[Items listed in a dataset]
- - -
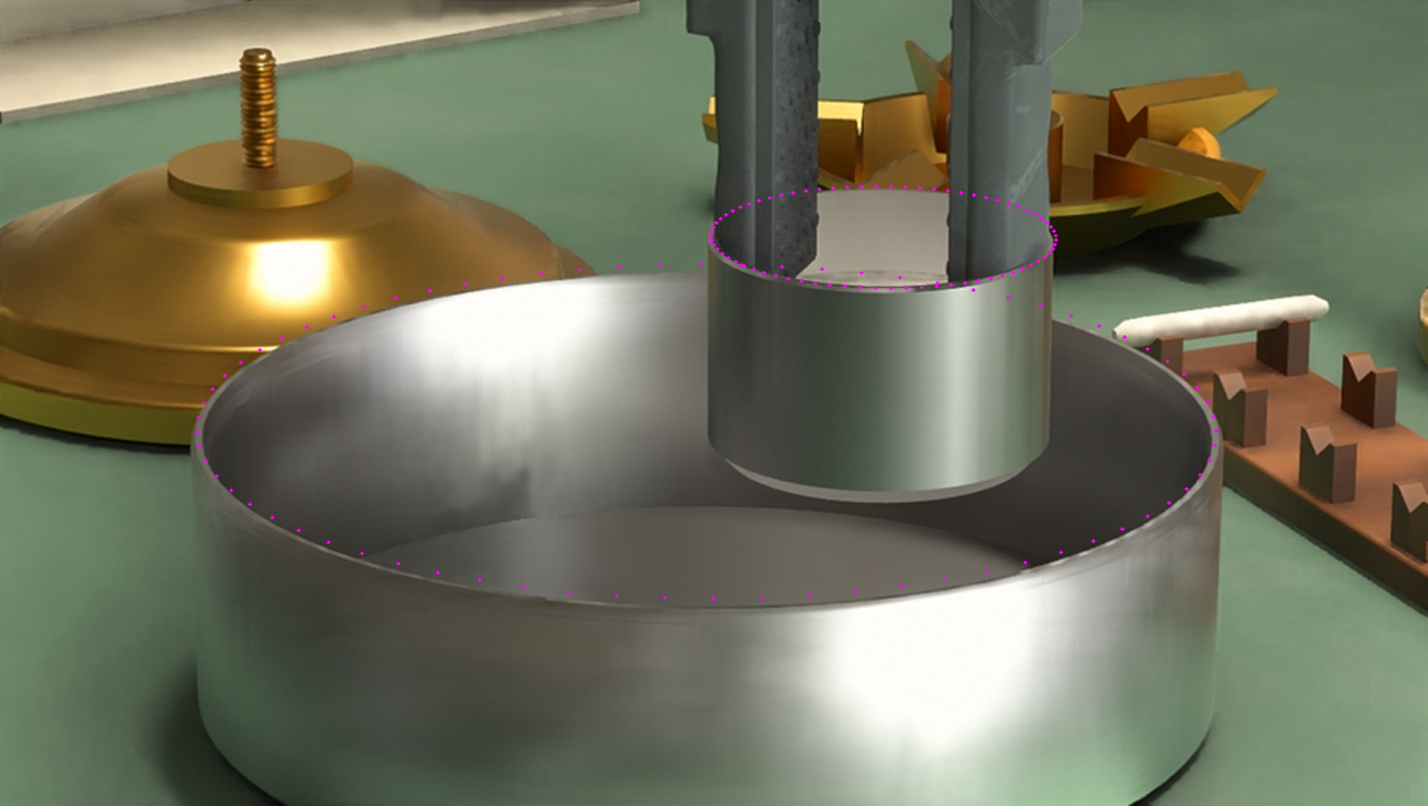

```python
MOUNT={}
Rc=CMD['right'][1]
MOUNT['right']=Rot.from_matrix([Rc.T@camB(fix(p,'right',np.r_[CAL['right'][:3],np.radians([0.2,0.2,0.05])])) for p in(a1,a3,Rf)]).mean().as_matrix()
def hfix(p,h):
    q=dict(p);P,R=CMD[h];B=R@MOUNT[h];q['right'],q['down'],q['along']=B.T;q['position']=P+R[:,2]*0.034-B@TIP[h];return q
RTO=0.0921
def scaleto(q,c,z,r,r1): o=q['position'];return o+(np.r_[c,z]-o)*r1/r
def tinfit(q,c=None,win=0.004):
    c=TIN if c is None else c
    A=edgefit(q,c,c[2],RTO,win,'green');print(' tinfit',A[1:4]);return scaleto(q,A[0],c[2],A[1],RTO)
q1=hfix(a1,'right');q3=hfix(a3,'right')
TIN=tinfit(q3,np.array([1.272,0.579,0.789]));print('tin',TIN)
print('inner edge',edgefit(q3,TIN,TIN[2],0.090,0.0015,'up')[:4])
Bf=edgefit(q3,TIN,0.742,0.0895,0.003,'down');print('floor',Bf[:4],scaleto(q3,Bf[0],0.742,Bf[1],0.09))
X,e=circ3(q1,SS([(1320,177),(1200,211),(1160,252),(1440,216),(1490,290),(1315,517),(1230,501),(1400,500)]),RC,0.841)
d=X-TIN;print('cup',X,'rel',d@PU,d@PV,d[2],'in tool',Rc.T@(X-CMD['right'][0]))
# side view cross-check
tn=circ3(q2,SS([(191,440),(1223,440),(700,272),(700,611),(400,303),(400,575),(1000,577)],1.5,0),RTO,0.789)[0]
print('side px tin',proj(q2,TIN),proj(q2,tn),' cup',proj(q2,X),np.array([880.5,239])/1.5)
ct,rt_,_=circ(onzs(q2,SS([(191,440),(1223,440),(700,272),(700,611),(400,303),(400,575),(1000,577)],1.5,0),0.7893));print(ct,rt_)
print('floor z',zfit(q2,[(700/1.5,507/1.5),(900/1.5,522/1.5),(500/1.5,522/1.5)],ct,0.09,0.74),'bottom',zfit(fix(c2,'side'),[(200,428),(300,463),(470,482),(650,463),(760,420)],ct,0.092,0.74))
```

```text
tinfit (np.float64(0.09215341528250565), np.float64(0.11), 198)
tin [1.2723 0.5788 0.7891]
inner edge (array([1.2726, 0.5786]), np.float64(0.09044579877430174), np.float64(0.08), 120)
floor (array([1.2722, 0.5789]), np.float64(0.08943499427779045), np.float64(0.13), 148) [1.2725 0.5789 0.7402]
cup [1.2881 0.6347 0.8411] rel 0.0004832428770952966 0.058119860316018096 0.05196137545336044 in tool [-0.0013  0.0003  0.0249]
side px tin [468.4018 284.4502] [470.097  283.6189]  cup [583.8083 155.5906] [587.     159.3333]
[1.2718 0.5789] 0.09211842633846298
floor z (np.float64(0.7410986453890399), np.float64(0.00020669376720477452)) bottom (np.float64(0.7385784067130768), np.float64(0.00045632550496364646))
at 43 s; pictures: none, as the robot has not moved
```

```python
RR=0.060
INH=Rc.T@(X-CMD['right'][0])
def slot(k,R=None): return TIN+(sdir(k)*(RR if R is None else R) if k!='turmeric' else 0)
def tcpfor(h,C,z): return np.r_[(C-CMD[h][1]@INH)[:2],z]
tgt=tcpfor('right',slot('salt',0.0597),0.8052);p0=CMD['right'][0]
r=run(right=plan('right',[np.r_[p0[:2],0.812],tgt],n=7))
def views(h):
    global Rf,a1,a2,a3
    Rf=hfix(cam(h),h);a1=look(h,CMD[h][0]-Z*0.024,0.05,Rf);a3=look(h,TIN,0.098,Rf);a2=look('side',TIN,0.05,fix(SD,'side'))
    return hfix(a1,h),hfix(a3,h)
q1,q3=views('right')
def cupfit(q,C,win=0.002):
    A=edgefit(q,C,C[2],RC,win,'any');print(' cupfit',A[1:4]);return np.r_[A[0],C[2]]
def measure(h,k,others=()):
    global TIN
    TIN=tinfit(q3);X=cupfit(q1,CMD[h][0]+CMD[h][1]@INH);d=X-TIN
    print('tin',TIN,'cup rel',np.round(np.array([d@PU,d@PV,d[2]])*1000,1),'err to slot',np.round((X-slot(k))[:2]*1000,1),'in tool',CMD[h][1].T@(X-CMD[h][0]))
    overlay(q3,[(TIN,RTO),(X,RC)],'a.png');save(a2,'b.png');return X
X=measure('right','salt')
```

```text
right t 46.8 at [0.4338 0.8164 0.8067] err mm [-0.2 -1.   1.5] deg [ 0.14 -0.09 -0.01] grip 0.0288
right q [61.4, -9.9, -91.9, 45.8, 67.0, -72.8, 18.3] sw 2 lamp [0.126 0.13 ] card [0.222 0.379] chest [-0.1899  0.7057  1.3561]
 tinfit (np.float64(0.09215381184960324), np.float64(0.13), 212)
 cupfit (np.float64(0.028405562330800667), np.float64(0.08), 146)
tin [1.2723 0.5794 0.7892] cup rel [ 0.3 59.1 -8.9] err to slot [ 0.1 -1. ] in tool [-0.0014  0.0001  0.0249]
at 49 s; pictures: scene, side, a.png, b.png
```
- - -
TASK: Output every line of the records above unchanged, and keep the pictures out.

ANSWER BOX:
```python
MOUNT={}
Rc=CMD['right'][1]
MOUNT['right']=Rot.from_matrix([Rc.T@camB(fix(p,'right',np.r_[CAL['right'][:3],np.radians([0.2,0.2,0.05])])) for p in(a1,a3,Rf)]).mean().as_matrix()
def hfix(p,h):
    q=dict(p);P,R=CMD[h];B=R@MOUNT[h];q['right'],q['down'],q['along']=B.T;q['position']=P+R[:,2]*0.034-B@TIP[h];return q
RTO=0.0921
def scaleto(q,c,z,r,r1): o=q['position'];return o+(np.r_[c,z]-o)*r1/r
def tinfit(q,c=None,win=0.004):
    c=TIN if c is None else c
    A=edgefit(q,c,c[2],RTO,win,'green');print(' tinfit',A[1:4]);return scaleto(q,A[0],c[2],A[1],RTO)
q1=hfix(a1,'right');q3=hfix(a3,'right')
TIN=tinfit(q3,np.array([1.272,0.579,0.789]));print('tin',TIN)
print('inner edge',edgefit(q3,TIN,TIN[2],0.090,0.0015,'up')[:4])
Bf=edgefit(q3,TIN,0.742,0.0895,0.003,'down');print('floor',Bf[:4],scaleto(q3,Bf[0],0.742,Bf[1],0.09))
X,e=circ3(q1,SS([(1320,177),(1200,211),(1160,252),(1440,216),(1490,290),(1315,517),(1230,501),(1400,500)]),RC,0.841)
d=X-TIN;print('cup',X,'rel',d@PU,d@PV,d[2],'in tool',Rc.T@(X-CMD['right'][0]))
# side view cross-check
tn=circ3(q2,SS([(191,440),(1223,440),(700,272),(700,611),(400,303),(400,575),(1000,577)],1.5,0),RTO,0.789)[0]
print('side px tin',proj(q2,TIN),proj(q2,tn),' cup',proj(q2,X),np.array([880.5,239])/1.5)
ct,rt_,_=circ(onzs(q2,SS([(191,440),(1223,440),(700,272),(700,611),(400,303),(400,575),(1000,577)],1.5,0),0.7893));print(ct,rt_)
print('floor z',zfit(q2,[(700/1.5,507/1.5),(900/1.5,522/1.5),(500/1.5,522/1.5)],ct,0.09,0.74),'bottom',zfit(fix(c2,'side'),[(200,428),(300,463),(470,482),(650,463),(760,420)],ct,0.092,0.74))
```

```text
tinfit (np.float64(0.09215341528250565), np.float64(0.11), 198)
tin [1.2723 0.5788 0.7891]
inner edge (array([1.2726, 0.5786]), np.float64(0.09044579877430174), np.float64(0.08), 120)
floor (array([1.2722, 0.5789]), np.float64(0.08943499427779045), np.float64(0.13), 148) [1.2725 0.5789 0.7402]
cup [1.2881 0.6347 0.8411] rel 0.0004832428770952966 0.058119860316018096 0.05196137545336044 in tool [-0.0013  0.0003  0.0249]
side px tin [468.4018 284.4502] [470.097  283.6189]  cup [583.8083 155.5906] [587.     159.3333]
[1.2718 0.5789] 0.09211842633846298
floor z (np.float64(0.7410986453890399), np.float64(0.00020669376720477452)) bottom (np.float64(0.7385784067130768), np.float64(0.00045632550496364646))
at 43 s; pictures: none, as the robot has not moved
```

```python
RR=0.060
INH=Rc.T@(X-CMD['right'][0])
def slot(k,R=None): return TIN+(sdir(k)*(RR if R is None else R) if k!='turmeric' else 0)
def tcpfor(h,C,z): return np.r_[(C-CMD[h][1]@INH)[:2],z]
tgt=tcpfor('right',slot('salt',0.0597),0.8052);p0=CMD['right'][0]
r=run(right=plan('right',[np.r_[p0[:2],0.812],tgt],n=7))
def views(h):
    global Rf,a1,a2,a3
    Rf=hfix(cam(h),h);a1=look(h,CMD[h][0]-Z*0.024,0.05,Rf);a3=look(h,TIN,0.098,Rf);a2=look('side',TIN,0.05,fix(SD,'side'))
    return hfix(a1,h),hfix(a3,h)
q1,q3=views('right')
def cupfit(q,C,win=0.002):
    A=edgefit(q,C,C[2],RC,win,'any');print(' cupfit',A[1:4]);return np.r_[A[0],C[2]]
def measure(h,k,others=()):
    global TIN
    TIN=tinfit(q3);X=cupfit(q1,CMD[h][0]+CMD[h][1]@INH);d=X-TIN
    print('tin',TIN,'cup rel',np.round(np.array([d@PU,d@PV,d[2]])*1000,1),'err to slot',np.round((X-slot(k))[:2]*1000,1),'in tool',CMD[h][1].T@(X-CMD[h][0]))
    overlay(q3,[(TIN,RTO),(X,RC)],'a.png');save(a2,'b.png');return X
X=measure('right','salt')
```

```text
right t 46.8 at [0.4338 0.8164 0.8067] err mm [-0.2 -1.   1.5] deg [ 0.14 -0.09 -0.01] grip 0.0288
right q [61.4, -9.9, -91.9, 45.8, 67.0, -72.8, 18.3] sw 2 lamp [0.126 0.13 ] card [0.222 0.379] chest [-0.1899  0.7057  1.3561]
 tinfit (np.float64(0.09215381184960324), np.float64(0.13), 212)
 cupfit (np.float64(0.028405562330800667), np.float64(0.08), 146)
tin [1.2723 0.5794 0.7892] cup rel [ 0.3 59.1 -8.9] err to slot [ 0.1 -1. ] in tool [-0.0014  0.0001  0.0249]
at 49 s; pictures: scene, side, a.png, b.png
```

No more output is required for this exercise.